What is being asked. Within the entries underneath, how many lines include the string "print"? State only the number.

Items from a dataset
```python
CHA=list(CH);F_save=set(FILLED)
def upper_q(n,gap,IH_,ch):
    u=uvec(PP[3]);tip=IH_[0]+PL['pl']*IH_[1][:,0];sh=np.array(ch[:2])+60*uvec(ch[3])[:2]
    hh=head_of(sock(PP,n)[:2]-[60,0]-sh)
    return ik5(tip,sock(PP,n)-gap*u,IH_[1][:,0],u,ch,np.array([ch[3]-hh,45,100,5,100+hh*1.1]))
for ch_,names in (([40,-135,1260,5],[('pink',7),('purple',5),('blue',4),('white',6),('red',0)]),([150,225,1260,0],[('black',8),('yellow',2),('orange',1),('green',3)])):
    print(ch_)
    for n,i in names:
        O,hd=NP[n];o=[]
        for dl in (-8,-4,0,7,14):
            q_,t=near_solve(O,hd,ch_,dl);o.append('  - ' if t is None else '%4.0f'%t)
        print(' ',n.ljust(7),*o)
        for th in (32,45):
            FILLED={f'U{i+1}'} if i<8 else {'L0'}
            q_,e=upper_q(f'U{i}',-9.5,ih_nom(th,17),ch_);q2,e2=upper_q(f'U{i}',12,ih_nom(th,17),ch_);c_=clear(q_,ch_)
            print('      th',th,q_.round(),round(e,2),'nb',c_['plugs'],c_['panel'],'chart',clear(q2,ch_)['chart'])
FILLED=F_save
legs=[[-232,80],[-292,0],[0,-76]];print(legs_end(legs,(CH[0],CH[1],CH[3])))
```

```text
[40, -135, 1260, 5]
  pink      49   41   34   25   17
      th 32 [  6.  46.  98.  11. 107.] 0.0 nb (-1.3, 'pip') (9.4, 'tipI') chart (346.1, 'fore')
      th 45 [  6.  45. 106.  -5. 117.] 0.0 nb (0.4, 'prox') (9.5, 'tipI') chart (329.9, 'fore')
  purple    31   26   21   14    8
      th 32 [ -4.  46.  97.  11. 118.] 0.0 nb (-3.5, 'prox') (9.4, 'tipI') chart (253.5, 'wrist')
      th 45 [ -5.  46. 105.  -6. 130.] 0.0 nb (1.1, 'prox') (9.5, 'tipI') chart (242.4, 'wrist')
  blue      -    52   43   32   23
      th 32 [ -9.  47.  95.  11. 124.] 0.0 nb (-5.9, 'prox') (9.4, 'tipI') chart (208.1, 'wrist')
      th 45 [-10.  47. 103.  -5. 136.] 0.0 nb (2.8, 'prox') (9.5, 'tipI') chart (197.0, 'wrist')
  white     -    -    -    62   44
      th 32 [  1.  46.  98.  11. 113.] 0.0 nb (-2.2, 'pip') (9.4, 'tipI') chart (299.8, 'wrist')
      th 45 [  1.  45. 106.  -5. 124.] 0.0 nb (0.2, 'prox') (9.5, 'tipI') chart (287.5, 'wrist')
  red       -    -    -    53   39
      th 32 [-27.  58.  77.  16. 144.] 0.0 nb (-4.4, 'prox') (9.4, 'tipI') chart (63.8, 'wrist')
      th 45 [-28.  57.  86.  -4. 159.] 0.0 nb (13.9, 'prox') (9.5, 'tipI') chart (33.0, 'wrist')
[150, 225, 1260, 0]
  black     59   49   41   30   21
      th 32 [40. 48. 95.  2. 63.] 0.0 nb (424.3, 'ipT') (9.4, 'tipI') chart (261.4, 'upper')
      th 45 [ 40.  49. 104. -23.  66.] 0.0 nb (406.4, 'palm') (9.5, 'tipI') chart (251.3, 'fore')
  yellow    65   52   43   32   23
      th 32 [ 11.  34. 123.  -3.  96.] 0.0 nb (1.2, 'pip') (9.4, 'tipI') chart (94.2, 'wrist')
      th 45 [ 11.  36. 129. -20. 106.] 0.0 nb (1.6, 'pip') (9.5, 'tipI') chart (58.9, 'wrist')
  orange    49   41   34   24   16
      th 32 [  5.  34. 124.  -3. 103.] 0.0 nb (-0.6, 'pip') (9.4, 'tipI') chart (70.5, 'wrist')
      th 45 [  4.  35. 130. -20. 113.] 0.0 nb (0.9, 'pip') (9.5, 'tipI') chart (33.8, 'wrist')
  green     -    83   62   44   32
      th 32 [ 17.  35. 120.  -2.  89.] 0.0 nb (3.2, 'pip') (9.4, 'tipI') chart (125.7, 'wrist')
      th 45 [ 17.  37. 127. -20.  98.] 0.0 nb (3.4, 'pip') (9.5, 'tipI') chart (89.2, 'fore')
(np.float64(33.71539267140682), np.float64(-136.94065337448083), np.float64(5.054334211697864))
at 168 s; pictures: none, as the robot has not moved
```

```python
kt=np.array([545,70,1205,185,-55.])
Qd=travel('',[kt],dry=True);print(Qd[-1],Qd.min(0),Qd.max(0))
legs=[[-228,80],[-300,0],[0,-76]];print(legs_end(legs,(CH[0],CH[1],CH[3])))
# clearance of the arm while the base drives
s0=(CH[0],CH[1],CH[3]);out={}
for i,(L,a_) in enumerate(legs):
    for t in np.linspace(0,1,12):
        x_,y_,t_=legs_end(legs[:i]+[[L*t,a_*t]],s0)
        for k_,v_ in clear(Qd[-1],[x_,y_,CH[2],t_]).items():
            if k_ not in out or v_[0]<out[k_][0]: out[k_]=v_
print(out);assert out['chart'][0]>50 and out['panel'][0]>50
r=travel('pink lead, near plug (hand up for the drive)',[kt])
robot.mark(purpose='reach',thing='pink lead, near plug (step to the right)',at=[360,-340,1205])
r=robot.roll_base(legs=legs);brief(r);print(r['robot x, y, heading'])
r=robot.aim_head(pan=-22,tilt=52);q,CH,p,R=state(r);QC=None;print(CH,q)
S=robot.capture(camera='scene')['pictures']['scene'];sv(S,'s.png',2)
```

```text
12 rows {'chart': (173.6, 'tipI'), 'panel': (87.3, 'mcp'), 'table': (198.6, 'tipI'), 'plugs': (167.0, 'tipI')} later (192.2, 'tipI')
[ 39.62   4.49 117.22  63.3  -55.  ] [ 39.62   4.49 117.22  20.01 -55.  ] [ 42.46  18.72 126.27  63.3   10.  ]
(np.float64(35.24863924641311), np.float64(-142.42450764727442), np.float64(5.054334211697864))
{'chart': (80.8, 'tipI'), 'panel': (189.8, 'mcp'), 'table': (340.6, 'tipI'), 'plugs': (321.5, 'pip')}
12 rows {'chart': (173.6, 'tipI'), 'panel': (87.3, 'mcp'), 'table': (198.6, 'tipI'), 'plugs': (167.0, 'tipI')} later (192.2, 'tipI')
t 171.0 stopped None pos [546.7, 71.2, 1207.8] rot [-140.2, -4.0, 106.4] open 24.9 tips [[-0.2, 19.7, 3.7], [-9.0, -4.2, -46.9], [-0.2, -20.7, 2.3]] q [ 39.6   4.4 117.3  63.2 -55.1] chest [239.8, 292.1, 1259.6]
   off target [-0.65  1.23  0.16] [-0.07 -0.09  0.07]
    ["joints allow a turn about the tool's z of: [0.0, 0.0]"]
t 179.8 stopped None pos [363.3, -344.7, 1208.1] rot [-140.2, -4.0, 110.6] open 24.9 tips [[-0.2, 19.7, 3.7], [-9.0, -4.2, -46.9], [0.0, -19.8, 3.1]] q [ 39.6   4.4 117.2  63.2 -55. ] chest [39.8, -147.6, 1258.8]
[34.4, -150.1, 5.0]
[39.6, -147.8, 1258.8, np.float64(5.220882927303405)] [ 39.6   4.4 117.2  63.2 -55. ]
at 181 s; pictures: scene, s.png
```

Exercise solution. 9